Implications for Utilities and Regulators
Talina Mathews is CFO of Big Rivers Electric Corp. Ted Thomas is the Founder of Energize Strategies. David Springe is Executive Director of NASUCA. William Emmons is Lead Economist of the Federal Reserve Bank of St. Louis. Moderator Michael Sykuta is a Professor at the University of Missouri.
The University of Missouri's Financial Research Institute held its Hot Topic Hotline webinar on Inflation, Monetary Policy, and Interest Rates: what they mean for utilities and regulators, the first day of December. The timely discussion had its genesis in the past year's highest inflation rates in forty years.
Also, the Federal Reserve has raised its benchmark interest rate by 375 basis points (3.75 percentage points) since the beginning of 2022 in efforts to cool inflationary pressures.
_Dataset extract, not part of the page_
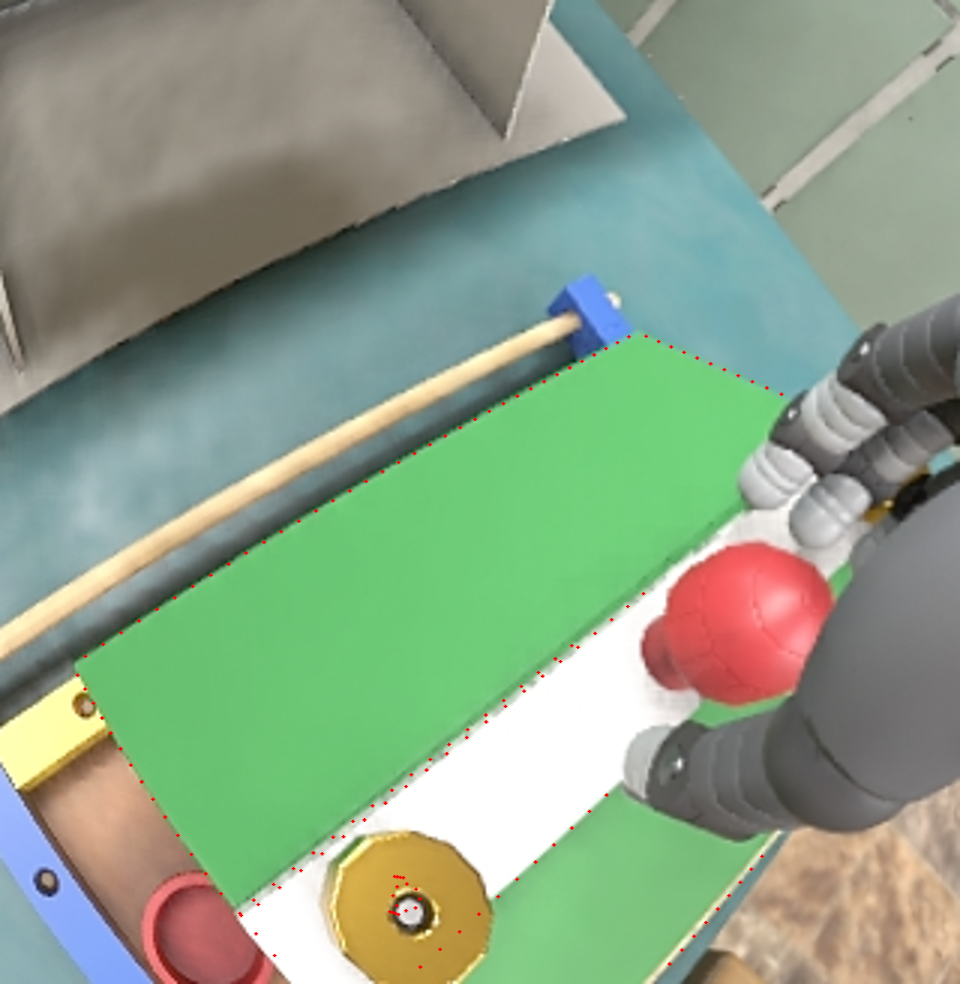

While recent reports suggest inflation may be slowing from its peak, inflation remains well above the Fed's long-term target rate of 2.0 to 2.5 percent.
The experts talked about what the future might hold for the economy as well as the energy and utilities industries. Listen in as panelists including Big Rivers Electric Corp. CFO Talina Mathews, Energize Strategies Founder Ted Thomas, NASUCA Executive Director David Springe, and Federal Reserve Bank of St. Louis Lead Economist William Emmons, grappled with the big issues.
Lead Economist, Federal Reserve Bank of St. Louis, William Emmons: These are my own views, not those of the Fed, although our president, Jim Bullard, has been in the forefront of discussing what the Fed needs to be doing in the context of what we're talking about today.